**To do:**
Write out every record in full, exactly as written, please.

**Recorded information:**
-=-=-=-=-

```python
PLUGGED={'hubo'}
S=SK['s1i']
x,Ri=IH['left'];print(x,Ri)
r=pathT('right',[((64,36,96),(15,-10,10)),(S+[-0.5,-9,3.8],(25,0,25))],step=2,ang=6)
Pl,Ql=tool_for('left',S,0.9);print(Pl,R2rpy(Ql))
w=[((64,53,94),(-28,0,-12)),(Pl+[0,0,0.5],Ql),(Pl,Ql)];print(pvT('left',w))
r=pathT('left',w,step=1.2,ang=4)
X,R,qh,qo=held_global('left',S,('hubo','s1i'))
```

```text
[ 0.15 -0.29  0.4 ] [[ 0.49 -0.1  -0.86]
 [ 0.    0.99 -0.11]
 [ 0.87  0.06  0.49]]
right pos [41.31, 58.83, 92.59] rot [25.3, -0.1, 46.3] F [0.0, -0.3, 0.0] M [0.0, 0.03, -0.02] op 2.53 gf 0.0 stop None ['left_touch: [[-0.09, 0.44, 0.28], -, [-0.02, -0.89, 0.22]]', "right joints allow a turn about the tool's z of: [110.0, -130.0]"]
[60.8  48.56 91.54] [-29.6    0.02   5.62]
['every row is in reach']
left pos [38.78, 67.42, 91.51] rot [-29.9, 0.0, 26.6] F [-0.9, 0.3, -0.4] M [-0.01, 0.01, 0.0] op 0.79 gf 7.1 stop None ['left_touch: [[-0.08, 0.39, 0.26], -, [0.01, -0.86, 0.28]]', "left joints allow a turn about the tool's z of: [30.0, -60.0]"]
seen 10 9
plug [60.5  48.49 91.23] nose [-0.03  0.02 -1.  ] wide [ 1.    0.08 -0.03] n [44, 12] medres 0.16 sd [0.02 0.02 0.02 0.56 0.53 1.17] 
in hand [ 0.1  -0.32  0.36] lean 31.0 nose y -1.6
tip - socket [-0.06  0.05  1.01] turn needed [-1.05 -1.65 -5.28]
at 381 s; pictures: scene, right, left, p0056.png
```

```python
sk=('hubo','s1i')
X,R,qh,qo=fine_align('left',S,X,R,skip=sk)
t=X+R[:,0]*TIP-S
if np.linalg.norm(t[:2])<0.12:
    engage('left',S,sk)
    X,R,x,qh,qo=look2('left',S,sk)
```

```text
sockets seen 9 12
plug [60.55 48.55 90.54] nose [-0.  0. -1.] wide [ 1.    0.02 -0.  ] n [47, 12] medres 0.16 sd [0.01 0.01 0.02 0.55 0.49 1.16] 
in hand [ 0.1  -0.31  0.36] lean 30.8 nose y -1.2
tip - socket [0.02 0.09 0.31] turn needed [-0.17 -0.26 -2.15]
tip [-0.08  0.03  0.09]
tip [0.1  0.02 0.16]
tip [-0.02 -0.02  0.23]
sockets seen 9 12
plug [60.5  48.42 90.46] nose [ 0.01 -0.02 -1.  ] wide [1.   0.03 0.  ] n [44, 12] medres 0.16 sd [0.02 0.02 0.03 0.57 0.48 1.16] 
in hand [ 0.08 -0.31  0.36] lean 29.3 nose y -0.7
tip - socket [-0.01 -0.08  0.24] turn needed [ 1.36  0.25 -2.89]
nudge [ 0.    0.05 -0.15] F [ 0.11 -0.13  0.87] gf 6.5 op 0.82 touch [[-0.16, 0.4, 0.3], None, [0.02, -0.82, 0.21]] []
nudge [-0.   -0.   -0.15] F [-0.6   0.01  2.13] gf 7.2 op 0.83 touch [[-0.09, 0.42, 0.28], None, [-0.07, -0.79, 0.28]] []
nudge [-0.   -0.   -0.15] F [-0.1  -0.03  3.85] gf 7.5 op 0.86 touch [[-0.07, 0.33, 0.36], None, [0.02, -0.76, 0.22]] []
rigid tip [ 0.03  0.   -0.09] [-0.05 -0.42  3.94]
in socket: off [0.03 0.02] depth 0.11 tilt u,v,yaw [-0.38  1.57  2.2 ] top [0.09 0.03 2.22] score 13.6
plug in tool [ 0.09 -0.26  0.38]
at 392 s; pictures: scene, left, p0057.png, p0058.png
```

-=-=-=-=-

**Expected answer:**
```python
PLUGGED={'hubo'}
S=SK['s1i']
x,Ri=IH['left'];print(x,Ri)
r=pathT('right',[((64,36,96),(15,-10,10)),(S+[-0.5,-9,3.8],(25,0,25))],step=2,ang=6)
Pl,Ql=tool_for('left',S,0.9);print(Pl,R2rpy(Ql))
w=[((64,53,94),(-28,0,-12)),(Pl+[0,0,0.5],Ql),(Pl,Ql)];print(pvT('left',w))
r=pathT('left',w,step=1.2,ang=4)
X,R,qh,qo=held_global('left',S,('hubo','s1i'))
```

```text
[ 0.15 -0.29  0.4 ] [[ 0.49 -0.1  -0.86]
 [ 0.    0.99 -0.11]
 [ 0.87  0.06  0.49]]
right pos [41.31, 58.83, 92.59] rot [25.3, -0.1, 46.3] F [0.0, -0.3, 0.0] M [0.0, 0.03, -0.02] op 2.53 gf 0.0 stop None ['left_touch: [[-0.09, 0.44, 0.28], -, [-0.02, -0.89, 0.22]]', "right joints allow a turn about the tool's z of: [110.0, -130.0]"]
[60.8  48.56 91.54] [-29.6    0.02   5.62]
['every row is in reach']
left pos [38.78, 67.42, 91.51] rot [-29.9, 0.0, 26.6] F [-0.9, 0.3, -0.4] M [-0.01, 0.01, 0.0] op 0.79 gf 7.1 stop None ['left_touch: [[-0.08, 0.39, 0.26], -, [0.01, -0.86, 0.28]]', "left joints allow a turn about the tool's z of: [30.0, -60.0]"]
seen 10 9
plug [60.5  48.49 91.23] nose [-0.03  0.02 -1.  ] wide [ 1.    0.08 -0.03] n [44, 12] medres 0.16 sd [0.02 0.02 0.02 0.56 0.53 1.17] 
in hand [ 0.1  -0.32  0.36] lean 31.0 nose y -1.6
tip - socket [-0.06  0.05  1.01] turn needed [-1.05 -1.65 -5.28]
at 381 s; pictures: scene, right, left, p0056.png
```

```python
sk=('hubo','s1i')
X,R,qh,qo=fine_align('left',S,X,R,skip=sk)
t=X+R[:,0]*TIP-S
if np.linalg.norm(t[:2])<0.12:
    engage('left',S,sk)
    X,R,x,qh,qo=look2('left',S,sk)
```

```text
sockets seen 9 12
plug [60.55 48.55 90.54] nose [-0.  0. -1.] wide [ 1.    0.02 -0.  ] n [47, 12] medres 0.16 sd [0.01 0.01 0.02 0.55 0.49 1.16] 
in hand [ 0.1  -0.31  0.36] lean 30.8 nose y -1.2
tip - socket [0.02 0.09 0.31] turn needed [-0.17 -0.26 -2.15]
tip [-0.08  0.03  0.09]
tip [0.1  0.02 0.16]
tip [-0.02 -0.02  0.23]
sockets seen 9 12
plug [60.5  48.42 90.46] nose [ 0.01 -0.02 -1.  ] wide [1.   0.03 0.  ] n [44, 12] medres 0.16 sd [0.02 0.02 0.03 0.57 0.48 1.16] 
in hand [ 0.08 -0.31  0.36] lean 29.3 nose y -0.7
tip - socket [-0.01 -0.08  0.24] turn needed [ 1.36  0.25 -2.89]
nudge [ 0.    0.05 -0.15] F [ 0.11 -0.13  0.87] gf 6.5 op 0.82 touch [[-0.16, 0.4, 0.3], None, [0.02, -0.82, 0.21]] []
nudge [-0.   -0.   -0.15] F [-0.6   0.01  2.13] gf 7.2 op 0.83 touch [[-0.09, 0.42, 0.28], None, [-0.07, -0.79, 0.28]] []
nudge [-0.   -0.   -0.15] F [-0.1  -0.03  3.85] gf 7.5 op 0.86 touch [[-0.07, 0.33, 0.36], None, [0.02, -0.76, 0.22]] []
rigid tip [ 0.03  0.   -0.09] [-0.05 -0.42  3.94]
in socket: off [0.03 0.02] depth 0.11 tilt u,v,yaw [-0.38  1.57  2.2 ] top [0.09 0.03 2.22] score 13.6
plug in tool [ 0.09 -0.26  0.38]
at 392 s; pictures: scene, left, p0057.png, p0058.png
```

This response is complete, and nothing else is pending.